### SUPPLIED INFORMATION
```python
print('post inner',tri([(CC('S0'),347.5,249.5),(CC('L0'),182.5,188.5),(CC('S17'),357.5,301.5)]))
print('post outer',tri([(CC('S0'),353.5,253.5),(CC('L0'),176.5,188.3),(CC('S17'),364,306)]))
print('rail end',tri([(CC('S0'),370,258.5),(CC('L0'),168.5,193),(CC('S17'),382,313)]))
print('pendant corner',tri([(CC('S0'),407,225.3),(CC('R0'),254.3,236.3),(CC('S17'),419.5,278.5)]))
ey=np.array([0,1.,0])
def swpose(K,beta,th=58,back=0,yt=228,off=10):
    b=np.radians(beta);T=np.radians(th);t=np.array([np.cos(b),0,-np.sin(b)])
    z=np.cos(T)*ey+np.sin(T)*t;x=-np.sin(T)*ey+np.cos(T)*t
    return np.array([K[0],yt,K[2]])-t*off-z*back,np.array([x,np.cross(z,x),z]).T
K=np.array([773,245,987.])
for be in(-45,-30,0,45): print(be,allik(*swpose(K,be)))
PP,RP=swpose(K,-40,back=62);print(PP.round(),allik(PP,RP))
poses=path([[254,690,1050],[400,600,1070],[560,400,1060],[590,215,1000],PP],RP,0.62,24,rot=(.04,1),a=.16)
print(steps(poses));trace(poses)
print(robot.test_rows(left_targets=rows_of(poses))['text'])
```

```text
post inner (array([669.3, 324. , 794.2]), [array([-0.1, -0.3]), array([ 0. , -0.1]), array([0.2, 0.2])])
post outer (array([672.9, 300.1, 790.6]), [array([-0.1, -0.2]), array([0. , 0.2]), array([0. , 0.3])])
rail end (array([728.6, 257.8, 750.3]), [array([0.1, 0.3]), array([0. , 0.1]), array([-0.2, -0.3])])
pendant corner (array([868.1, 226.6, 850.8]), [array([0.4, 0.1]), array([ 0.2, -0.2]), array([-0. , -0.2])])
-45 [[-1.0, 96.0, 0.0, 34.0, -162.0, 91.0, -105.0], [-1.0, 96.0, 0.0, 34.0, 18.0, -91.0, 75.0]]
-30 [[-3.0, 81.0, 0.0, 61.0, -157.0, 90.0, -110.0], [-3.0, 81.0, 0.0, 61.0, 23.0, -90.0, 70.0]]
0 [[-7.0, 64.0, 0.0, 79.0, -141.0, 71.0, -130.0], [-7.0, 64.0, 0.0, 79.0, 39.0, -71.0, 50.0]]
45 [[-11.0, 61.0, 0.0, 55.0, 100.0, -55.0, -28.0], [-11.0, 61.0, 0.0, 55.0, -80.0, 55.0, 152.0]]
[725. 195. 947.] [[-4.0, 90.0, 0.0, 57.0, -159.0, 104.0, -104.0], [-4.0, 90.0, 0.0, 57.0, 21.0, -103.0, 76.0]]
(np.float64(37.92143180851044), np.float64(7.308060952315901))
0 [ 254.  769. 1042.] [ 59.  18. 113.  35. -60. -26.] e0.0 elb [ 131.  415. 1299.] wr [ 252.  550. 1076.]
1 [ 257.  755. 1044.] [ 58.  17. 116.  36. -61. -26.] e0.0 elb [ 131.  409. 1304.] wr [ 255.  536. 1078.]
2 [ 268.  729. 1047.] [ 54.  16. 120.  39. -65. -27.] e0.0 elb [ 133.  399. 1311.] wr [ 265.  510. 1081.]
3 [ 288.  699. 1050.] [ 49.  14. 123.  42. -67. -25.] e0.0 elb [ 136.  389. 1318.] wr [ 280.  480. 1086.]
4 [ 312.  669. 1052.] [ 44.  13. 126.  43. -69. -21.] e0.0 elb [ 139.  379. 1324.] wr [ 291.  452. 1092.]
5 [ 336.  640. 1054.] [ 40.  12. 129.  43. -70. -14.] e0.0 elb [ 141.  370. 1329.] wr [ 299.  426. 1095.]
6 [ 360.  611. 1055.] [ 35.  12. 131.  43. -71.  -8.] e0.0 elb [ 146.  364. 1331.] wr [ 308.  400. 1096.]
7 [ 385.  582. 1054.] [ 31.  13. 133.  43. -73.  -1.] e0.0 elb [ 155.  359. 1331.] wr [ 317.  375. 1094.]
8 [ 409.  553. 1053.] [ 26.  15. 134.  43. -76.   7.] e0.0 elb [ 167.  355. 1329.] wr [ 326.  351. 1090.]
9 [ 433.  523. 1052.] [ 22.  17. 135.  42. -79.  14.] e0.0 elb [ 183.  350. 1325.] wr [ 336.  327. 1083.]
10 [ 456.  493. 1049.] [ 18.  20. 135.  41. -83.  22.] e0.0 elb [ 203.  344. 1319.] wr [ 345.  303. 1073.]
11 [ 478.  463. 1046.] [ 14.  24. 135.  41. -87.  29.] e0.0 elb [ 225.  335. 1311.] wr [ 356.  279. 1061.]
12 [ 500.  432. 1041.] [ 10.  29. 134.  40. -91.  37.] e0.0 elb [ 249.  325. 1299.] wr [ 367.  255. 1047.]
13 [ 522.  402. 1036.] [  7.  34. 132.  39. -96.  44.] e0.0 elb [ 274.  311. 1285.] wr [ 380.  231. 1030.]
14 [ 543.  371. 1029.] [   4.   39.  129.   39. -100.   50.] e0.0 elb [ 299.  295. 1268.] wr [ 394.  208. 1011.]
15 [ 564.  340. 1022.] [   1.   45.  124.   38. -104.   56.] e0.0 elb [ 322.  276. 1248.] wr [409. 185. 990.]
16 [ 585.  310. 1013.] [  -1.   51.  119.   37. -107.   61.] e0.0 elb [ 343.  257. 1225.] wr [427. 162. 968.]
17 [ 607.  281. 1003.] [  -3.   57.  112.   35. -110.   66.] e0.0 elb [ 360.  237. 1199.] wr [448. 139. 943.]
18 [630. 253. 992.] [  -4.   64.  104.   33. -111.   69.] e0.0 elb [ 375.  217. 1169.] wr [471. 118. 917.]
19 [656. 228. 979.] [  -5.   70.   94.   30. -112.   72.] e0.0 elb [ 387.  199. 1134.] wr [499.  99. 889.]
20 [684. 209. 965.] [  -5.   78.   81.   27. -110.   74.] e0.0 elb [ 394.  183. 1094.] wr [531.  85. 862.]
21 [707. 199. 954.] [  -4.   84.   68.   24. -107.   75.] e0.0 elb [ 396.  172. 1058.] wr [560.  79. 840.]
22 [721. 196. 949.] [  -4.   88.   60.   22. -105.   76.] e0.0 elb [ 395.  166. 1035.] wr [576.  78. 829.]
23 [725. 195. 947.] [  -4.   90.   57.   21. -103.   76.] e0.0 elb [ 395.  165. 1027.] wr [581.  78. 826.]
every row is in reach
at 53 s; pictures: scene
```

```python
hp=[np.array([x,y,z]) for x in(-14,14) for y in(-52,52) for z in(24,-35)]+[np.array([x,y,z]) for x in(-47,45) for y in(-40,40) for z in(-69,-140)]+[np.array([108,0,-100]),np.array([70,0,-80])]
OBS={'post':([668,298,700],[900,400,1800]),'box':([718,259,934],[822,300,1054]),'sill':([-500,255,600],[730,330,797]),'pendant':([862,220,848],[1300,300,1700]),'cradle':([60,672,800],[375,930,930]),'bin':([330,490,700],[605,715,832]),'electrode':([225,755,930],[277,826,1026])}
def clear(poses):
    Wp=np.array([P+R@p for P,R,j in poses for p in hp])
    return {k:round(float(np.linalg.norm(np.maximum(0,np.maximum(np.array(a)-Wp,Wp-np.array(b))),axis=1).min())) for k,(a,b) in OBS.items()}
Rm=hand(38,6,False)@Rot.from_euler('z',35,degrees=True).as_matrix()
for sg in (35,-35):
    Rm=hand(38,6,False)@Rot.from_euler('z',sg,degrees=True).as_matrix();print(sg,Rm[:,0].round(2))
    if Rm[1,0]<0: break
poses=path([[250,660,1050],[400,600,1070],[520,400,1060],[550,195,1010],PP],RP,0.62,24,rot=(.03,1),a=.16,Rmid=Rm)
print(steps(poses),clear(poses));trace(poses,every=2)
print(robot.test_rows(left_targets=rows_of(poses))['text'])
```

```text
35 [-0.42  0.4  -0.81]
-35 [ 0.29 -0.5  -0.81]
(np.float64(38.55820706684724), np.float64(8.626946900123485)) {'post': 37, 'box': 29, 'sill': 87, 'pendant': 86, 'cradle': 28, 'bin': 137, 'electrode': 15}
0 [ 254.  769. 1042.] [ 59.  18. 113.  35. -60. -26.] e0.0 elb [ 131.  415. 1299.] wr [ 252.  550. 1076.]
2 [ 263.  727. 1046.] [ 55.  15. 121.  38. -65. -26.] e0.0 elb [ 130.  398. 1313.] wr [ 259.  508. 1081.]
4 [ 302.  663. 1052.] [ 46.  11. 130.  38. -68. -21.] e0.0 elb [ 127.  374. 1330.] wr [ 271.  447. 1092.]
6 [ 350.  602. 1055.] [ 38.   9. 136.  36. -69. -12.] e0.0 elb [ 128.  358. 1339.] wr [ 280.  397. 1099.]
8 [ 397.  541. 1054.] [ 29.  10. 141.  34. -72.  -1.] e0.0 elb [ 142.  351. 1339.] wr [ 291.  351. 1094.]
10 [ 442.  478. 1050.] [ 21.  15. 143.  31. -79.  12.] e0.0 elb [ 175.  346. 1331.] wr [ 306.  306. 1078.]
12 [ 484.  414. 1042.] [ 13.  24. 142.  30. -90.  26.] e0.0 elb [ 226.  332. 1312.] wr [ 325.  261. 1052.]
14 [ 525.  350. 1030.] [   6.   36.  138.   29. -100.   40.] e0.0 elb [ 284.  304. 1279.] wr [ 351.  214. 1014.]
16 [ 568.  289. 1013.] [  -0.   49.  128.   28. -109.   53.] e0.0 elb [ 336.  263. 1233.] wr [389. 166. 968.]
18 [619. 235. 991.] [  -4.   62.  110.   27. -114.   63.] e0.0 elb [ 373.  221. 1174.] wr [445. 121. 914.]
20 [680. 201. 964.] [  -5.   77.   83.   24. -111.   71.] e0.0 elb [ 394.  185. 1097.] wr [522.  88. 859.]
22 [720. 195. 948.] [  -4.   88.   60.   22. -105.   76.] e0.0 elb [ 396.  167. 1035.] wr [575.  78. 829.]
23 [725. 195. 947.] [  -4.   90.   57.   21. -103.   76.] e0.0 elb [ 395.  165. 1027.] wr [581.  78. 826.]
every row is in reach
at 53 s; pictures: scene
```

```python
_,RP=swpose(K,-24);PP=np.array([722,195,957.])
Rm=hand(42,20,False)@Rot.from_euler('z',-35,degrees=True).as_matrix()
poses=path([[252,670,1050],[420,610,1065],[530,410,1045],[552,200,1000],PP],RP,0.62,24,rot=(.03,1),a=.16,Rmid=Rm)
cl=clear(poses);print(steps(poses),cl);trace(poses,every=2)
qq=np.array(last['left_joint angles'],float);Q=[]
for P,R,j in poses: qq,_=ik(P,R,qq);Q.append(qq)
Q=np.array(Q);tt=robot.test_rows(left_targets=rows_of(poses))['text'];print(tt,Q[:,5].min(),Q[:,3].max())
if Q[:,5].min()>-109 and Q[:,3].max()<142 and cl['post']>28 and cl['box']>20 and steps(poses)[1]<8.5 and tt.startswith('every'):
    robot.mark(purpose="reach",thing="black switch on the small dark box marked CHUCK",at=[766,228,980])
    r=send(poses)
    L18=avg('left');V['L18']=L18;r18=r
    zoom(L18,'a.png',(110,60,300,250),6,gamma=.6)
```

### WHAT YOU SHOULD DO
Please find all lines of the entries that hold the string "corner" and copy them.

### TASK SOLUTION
print('pendant corner',tri([(CC('S0'),407,225.3),(CC('R0'),254.3,236.3),(CC('S17'),419.5,278.5)]))
pendant corner (array([868.1, 226.6, 850.8]), [array([0.4, 0.1]), array([ 0.2, -0.2]), array([-0. , -0.2])])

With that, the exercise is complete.